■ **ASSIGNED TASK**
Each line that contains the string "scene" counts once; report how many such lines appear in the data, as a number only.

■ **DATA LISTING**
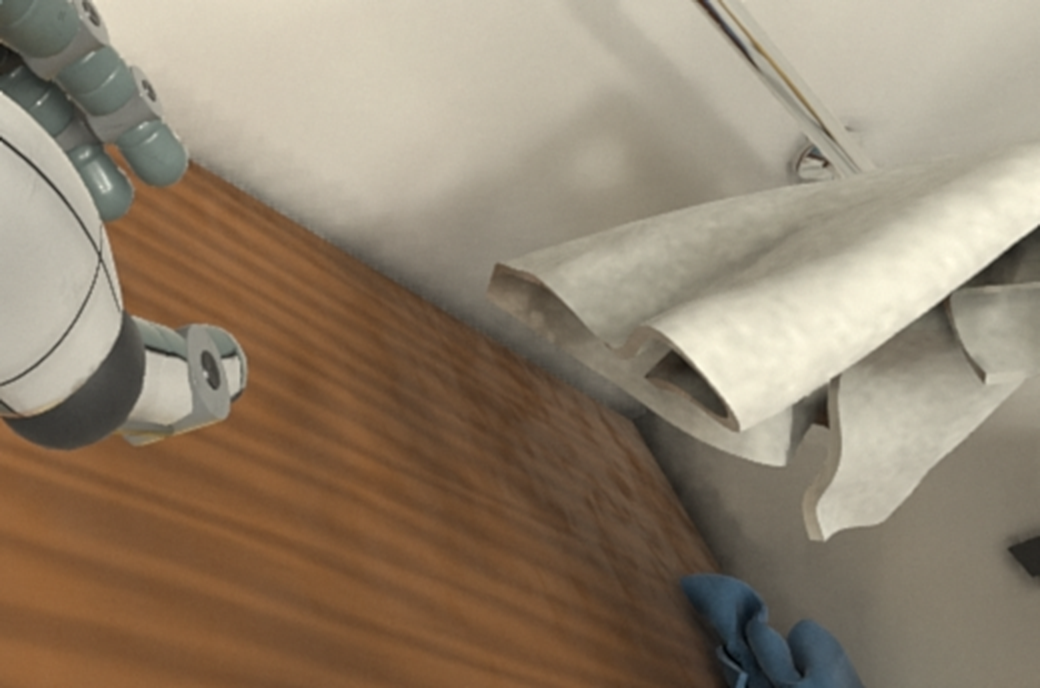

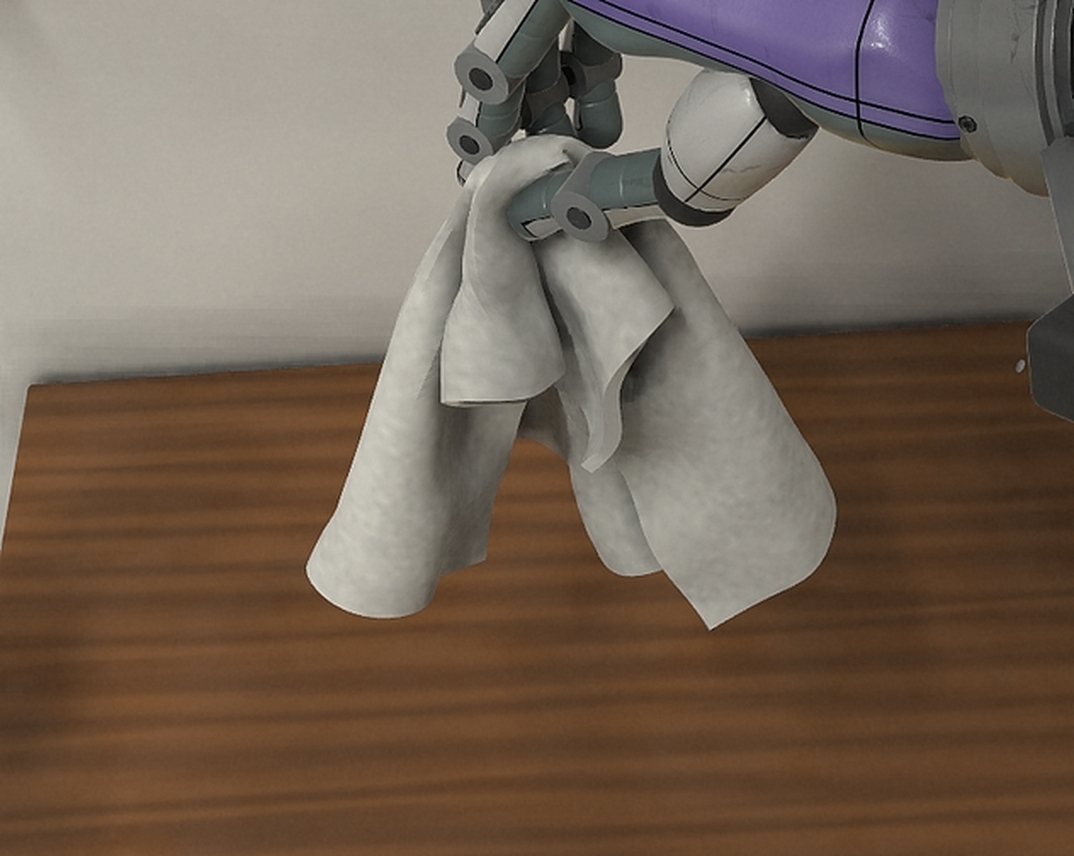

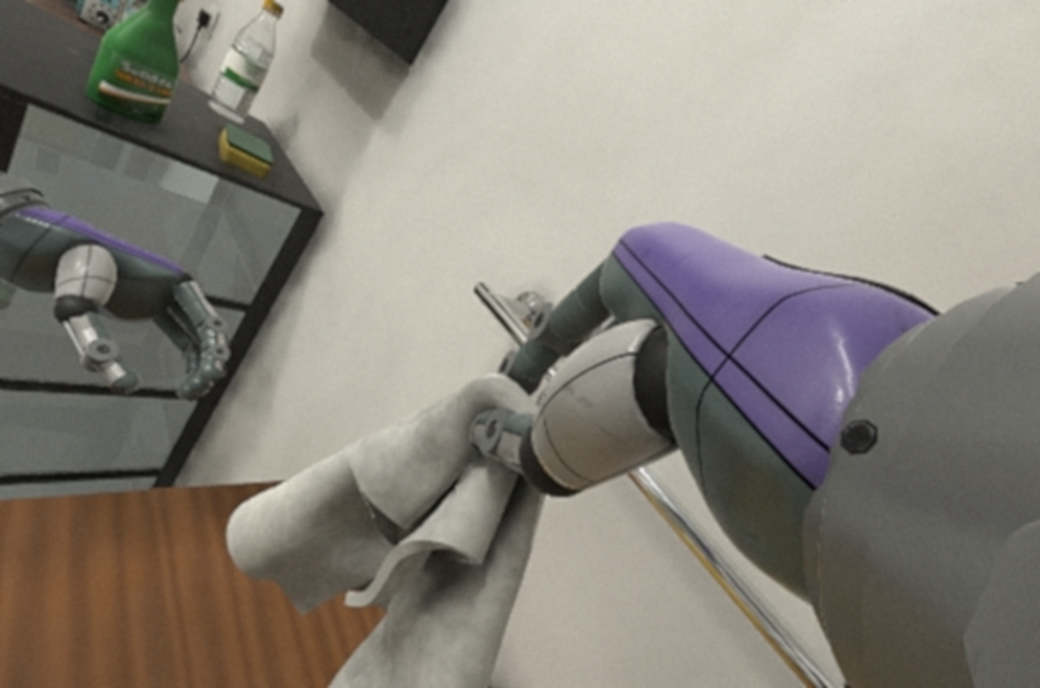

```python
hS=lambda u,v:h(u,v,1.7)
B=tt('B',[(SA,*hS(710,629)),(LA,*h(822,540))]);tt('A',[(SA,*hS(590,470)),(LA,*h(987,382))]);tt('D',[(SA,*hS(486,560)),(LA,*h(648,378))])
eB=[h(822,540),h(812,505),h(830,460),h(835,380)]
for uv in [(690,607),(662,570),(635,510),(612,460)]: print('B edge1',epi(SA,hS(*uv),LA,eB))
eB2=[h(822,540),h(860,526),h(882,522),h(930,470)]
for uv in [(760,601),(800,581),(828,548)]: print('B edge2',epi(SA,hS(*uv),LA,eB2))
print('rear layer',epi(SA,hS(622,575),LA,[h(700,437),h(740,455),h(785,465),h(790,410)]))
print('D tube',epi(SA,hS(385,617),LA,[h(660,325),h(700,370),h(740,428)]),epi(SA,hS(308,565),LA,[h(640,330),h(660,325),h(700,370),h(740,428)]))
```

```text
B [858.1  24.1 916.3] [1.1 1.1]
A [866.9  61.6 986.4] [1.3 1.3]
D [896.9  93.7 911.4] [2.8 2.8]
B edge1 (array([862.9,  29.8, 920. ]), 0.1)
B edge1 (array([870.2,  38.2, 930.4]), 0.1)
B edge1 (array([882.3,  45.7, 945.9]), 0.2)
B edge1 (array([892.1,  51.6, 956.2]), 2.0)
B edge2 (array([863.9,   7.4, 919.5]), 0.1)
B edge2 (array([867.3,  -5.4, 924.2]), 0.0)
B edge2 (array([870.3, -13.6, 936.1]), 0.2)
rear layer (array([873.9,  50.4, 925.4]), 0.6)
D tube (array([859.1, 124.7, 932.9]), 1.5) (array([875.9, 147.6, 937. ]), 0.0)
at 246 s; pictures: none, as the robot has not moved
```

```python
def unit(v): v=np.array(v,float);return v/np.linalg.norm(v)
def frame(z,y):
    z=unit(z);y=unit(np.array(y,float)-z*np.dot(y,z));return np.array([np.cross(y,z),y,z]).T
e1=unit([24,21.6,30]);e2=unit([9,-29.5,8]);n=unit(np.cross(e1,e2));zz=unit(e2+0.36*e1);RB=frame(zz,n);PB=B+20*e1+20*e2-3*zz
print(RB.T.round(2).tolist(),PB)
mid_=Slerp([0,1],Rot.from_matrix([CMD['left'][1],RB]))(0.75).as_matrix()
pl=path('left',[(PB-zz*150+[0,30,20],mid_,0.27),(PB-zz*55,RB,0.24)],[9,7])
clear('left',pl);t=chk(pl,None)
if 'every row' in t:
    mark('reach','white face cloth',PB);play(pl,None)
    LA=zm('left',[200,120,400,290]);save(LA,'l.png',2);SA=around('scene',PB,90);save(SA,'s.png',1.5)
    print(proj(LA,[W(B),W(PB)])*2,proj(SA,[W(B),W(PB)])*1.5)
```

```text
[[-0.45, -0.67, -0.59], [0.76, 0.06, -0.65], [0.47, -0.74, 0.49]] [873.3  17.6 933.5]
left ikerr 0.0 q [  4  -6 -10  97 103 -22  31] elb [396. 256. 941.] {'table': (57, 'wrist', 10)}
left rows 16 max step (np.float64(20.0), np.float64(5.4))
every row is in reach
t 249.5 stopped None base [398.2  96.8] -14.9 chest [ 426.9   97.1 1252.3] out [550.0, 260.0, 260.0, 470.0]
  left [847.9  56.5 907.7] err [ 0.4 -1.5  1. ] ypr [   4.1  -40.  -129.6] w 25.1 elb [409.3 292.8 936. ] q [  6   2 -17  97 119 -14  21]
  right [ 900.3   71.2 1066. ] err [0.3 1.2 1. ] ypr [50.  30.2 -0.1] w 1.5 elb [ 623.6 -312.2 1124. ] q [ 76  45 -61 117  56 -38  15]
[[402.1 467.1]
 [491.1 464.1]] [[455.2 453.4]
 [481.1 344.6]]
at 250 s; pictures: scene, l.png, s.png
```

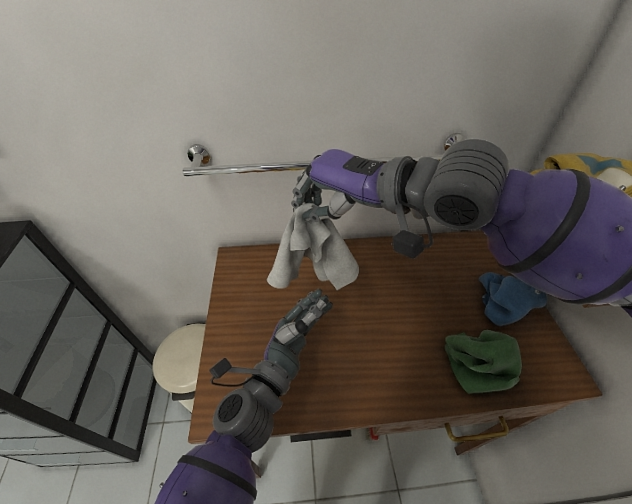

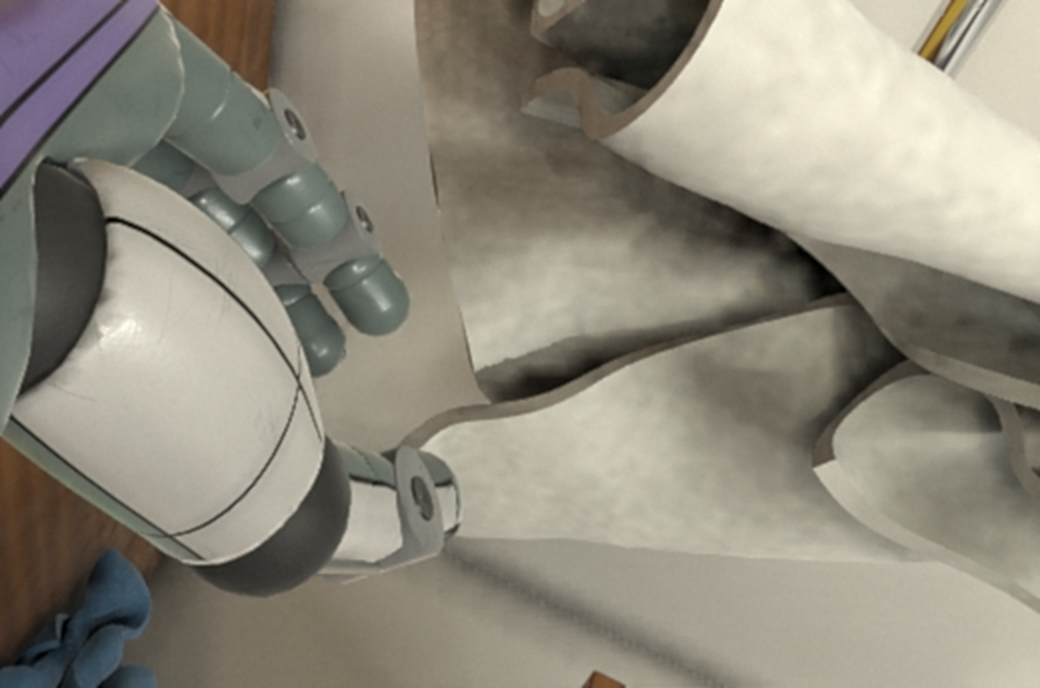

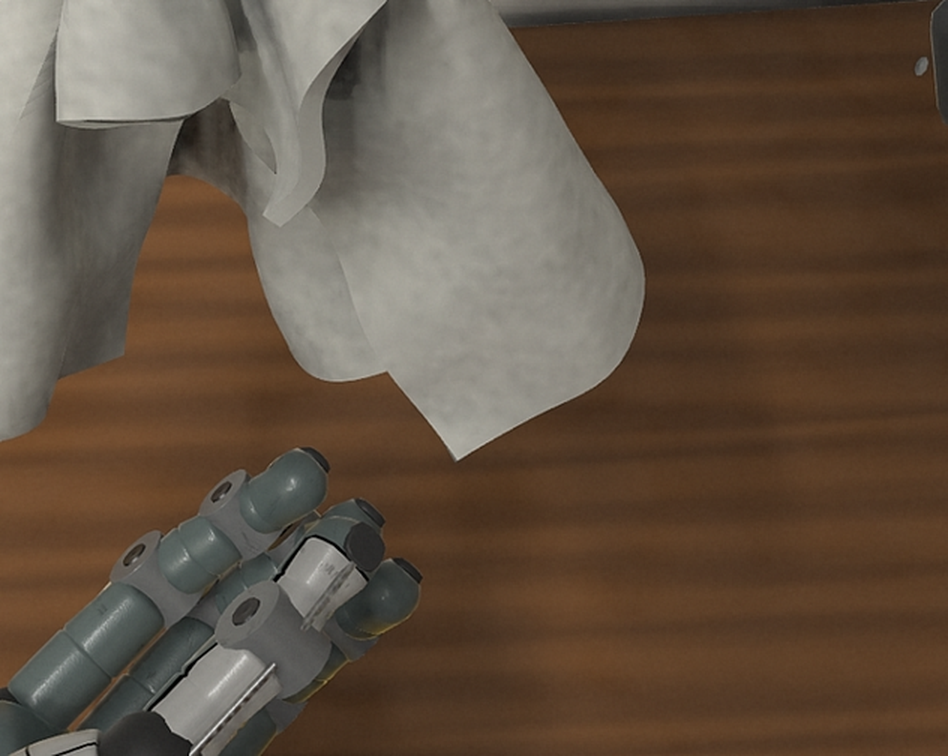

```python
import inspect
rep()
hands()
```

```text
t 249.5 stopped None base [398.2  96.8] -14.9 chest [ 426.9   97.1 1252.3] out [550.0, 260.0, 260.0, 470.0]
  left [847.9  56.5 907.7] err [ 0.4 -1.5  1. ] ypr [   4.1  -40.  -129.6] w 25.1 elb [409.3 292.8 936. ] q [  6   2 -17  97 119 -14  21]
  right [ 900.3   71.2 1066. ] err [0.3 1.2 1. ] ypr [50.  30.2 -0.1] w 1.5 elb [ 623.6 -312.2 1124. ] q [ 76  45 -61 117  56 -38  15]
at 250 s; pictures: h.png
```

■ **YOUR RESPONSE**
2